Taste the kraut after about a week. It will be pleasantly sour but still fresh. If you prefer a stronger flavor, let it ferment longer. The fermentation time depends on temperature and personal preference – anywhere from one to four weeks. Once it reaches a flavor you like, transfer the sauerkraut to jars and store it in the refrigerator, where it will keep for months. Alternatively, you can process it in a water bath canner for shelf-stable storage, though this kills the beneficial bacteria.
Cooking with cabbage
Cabbage is one of the most versatile vegetables in the kitchen. Raw, it adds crunch to salads and coleslaws. Cooked, it transforms into something entirely different – sweet, tender, and comforting.
For simple cooked cabbage, shred it and sauté it in butter or oil with a little salt. Cook until wilted and just tender – about five to ten minutes. A splash of vinegar or a sprinkle of caraway seeds at the end adds depth.
Braised red cabbage is a classic accompaniment to roasted meats. Shred the cabbage and cook it slowly with apple, onion, vinegar, and a little sugar or honey. The long cooking softens the cabbage and melds the flavors into something far greater than the sum of its parts.
Cabbage soup appears in countless variations across cultures. Whether it is the hearty cabbage and sausage soups of Eastern Europe or the lighter cabbage and vegetable broths of Asia, cabbage provides substance and sweetness.
And of course, there is coleslaw – perhaps the most beloved raw cabbage preparation. A simple slaw of shredded cabbage and carrot with a tangy dressing is the perfect accompaniment to grilled meats, sandwiches, or anything rich and heavy.
The satisfaction of growing cabbage
Growing cabbage is a journey into the heart of traditional vegetable gardening. This is the crop that has sustained northern peoples for centuries, that filled the root cellars of our ancestors, that provided fresh vegetables when the garden was buried in snow. It asks for rich soil, consistent moisture, and protection from pests, but it rewards with abundance, nutrition, and the deep satisfaction of harvesting food that will feed your family through the winter.
The challenges that arise – a few cabbage worms, a touch of black rot, a head that splits after rain – are not failures but invitations to observe more closely and understand more deeply.

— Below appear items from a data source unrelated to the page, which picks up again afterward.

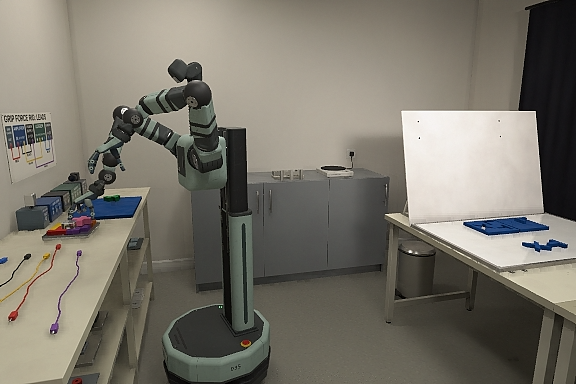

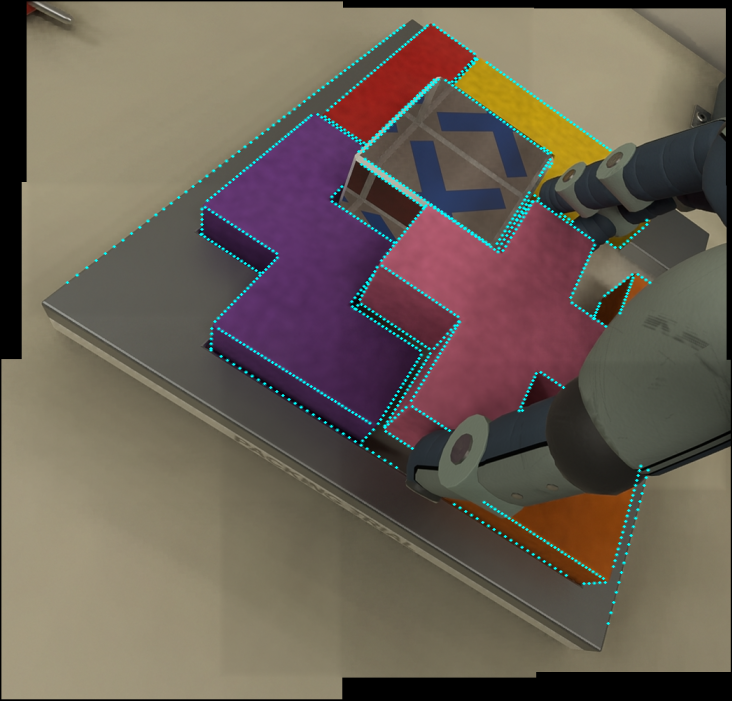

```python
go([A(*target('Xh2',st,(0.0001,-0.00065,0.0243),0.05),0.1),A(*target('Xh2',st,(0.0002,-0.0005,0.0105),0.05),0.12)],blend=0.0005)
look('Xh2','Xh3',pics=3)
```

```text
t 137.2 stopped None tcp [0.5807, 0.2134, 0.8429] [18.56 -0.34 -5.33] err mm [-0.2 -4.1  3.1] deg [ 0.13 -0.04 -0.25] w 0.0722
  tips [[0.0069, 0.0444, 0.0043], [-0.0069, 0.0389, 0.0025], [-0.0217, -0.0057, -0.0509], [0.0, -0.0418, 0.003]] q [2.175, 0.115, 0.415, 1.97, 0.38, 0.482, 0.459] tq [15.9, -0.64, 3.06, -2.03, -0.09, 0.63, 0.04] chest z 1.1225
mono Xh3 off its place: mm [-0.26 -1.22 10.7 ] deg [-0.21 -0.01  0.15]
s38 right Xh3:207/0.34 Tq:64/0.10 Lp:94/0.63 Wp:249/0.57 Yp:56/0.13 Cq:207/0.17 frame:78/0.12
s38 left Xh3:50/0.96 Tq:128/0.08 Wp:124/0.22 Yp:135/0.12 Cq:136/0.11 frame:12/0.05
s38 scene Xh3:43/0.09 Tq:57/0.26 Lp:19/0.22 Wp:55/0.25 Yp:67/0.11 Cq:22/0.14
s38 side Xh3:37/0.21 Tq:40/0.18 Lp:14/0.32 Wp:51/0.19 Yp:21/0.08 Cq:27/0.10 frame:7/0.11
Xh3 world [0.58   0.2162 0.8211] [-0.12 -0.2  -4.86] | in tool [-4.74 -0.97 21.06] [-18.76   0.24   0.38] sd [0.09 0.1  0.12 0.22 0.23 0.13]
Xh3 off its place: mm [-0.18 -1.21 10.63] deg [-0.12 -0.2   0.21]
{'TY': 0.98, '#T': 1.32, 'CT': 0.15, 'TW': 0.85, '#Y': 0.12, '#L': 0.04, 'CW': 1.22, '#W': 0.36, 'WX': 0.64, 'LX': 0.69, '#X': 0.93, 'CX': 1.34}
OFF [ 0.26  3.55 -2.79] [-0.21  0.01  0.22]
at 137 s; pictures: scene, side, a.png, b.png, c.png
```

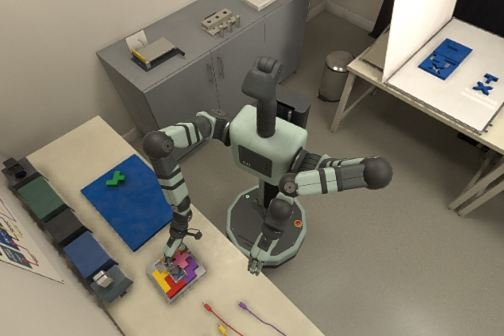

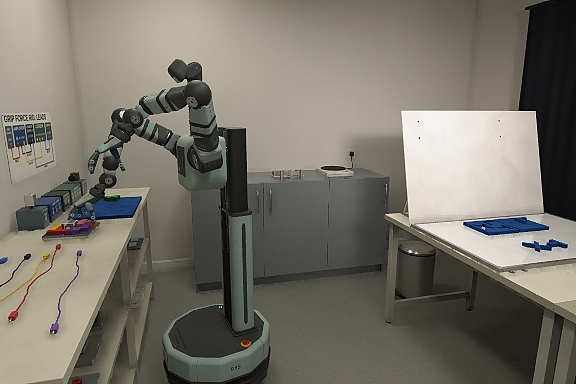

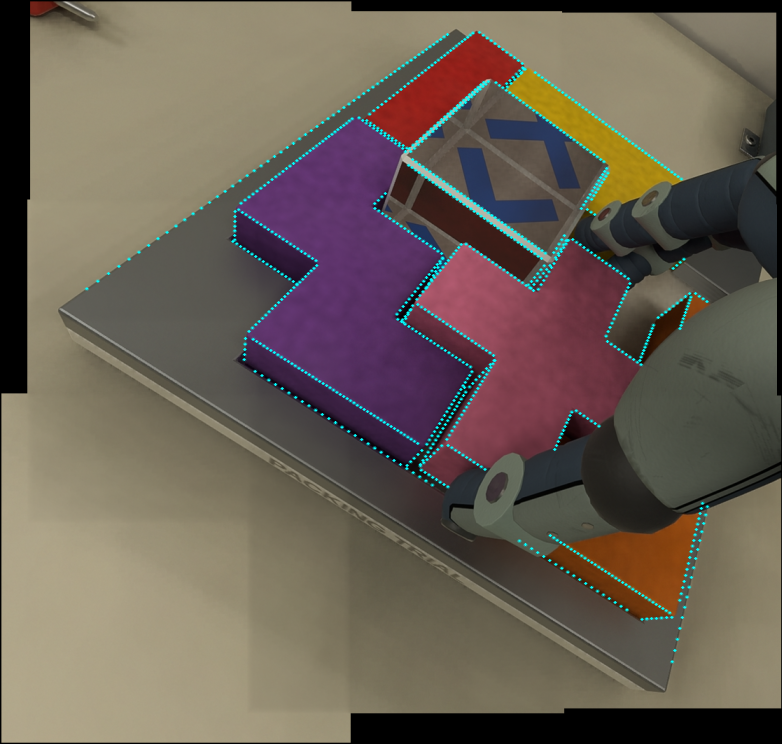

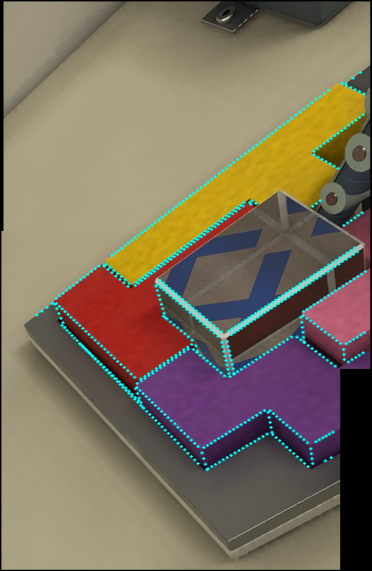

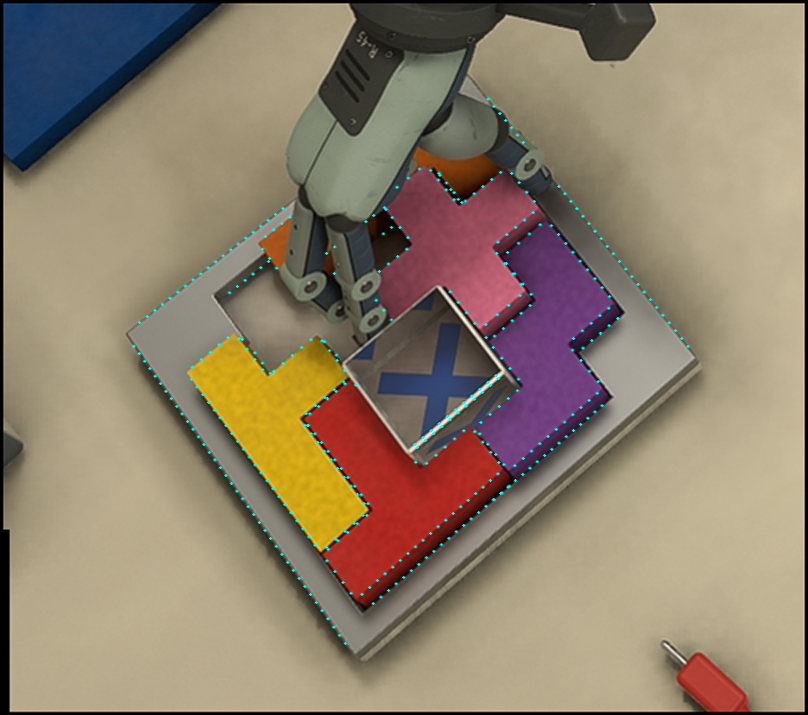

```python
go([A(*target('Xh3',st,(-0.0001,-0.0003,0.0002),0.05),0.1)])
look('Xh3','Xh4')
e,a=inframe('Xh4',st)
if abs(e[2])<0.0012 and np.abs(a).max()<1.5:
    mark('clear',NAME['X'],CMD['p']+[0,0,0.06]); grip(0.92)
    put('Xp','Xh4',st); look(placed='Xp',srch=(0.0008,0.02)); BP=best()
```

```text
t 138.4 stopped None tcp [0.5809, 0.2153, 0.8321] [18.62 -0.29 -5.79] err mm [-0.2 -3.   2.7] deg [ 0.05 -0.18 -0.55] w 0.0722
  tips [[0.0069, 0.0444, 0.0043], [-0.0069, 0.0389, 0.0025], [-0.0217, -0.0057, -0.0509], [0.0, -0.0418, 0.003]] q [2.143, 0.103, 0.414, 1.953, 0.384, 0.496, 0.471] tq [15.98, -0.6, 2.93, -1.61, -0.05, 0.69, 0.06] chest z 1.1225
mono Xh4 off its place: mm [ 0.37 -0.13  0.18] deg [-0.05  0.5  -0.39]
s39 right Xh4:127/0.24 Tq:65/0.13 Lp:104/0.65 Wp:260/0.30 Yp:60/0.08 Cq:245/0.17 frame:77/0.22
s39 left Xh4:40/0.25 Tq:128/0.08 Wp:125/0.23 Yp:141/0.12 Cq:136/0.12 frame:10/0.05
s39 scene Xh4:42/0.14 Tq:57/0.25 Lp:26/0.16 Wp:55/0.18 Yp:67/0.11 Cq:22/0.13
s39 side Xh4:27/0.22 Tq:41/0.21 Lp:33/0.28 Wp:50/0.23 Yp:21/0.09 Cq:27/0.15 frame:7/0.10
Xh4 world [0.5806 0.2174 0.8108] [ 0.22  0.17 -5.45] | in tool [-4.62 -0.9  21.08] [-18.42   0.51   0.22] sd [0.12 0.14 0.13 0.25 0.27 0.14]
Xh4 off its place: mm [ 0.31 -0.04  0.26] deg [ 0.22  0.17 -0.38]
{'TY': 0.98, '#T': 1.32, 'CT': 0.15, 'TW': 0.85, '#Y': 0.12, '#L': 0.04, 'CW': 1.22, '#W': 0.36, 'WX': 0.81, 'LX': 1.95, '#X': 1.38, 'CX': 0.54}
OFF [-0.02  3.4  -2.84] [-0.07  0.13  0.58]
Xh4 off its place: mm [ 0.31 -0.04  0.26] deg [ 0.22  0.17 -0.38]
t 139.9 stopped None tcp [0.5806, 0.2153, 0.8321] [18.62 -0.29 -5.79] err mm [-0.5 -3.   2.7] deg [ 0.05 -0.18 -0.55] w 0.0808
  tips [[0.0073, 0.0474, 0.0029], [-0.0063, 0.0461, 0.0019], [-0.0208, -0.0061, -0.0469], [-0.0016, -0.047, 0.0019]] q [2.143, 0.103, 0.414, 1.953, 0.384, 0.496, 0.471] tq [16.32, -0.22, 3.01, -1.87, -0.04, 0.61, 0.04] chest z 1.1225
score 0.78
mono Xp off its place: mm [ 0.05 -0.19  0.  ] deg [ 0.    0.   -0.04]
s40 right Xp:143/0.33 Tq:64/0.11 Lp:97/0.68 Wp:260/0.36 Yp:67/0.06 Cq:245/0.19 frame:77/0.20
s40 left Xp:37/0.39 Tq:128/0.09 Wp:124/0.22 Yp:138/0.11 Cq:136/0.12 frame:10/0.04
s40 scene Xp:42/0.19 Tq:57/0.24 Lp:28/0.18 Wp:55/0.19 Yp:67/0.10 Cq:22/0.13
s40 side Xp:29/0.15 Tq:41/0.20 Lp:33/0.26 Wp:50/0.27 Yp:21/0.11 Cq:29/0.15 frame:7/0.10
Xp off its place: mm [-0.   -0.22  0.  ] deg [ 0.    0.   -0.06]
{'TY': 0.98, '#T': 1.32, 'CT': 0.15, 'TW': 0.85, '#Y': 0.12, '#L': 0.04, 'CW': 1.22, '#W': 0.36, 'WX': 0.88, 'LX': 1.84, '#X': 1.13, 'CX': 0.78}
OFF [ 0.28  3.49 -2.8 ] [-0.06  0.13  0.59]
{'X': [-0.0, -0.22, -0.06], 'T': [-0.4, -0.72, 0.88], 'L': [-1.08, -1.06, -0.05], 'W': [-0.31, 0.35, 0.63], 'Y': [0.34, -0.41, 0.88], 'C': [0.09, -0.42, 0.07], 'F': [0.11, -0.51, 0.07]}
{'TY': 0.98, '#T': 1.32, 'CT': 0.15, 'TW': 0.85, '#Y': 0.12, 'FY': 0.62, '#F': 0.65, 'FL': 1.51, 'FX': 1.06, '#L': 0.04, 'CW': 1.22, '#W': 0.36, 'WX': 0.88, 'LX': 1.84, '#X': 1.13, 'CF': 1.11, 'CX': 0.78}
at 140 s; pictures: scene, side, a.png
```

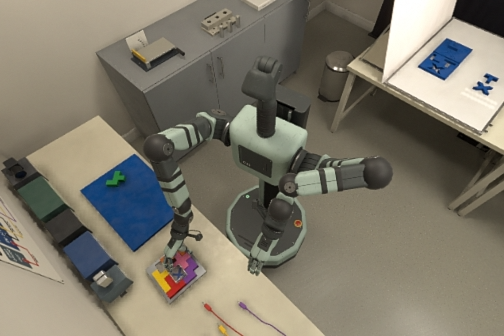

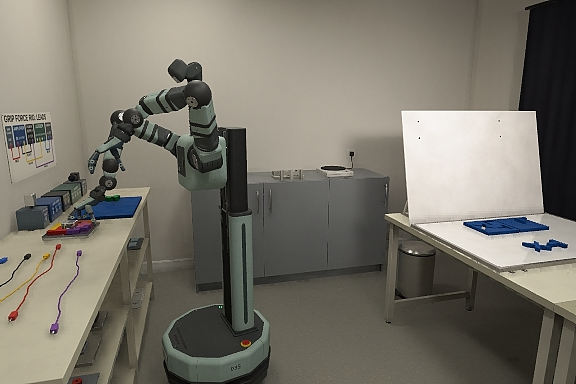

Each pest tells us something about our garden's ecology. Each disease teaches us about the importance of rotation and soil health. The garden teaches, if we are willing to learn.
Start with a few plants. Learn what works in your specific conditions – your soil, your climate, your pest pressures. Experiment with different varieties. Keep notes on what performs well and what disappoints. And above all, enjoy the process. That first head of cabbage, harvested in autumn and transformed into sauerkraut that will last through winter, tastes like nothing else because it is the product of your patience, your attention, and your care.
Cabbage, in its humble way, reminds us that the most reliable, nourishing foods are often the ones we take for granted. It is the backbone of the garden, the crop that fills the larder, the vegetable that has fed generations. Plant some, tend it well, and let it teach you what it needs.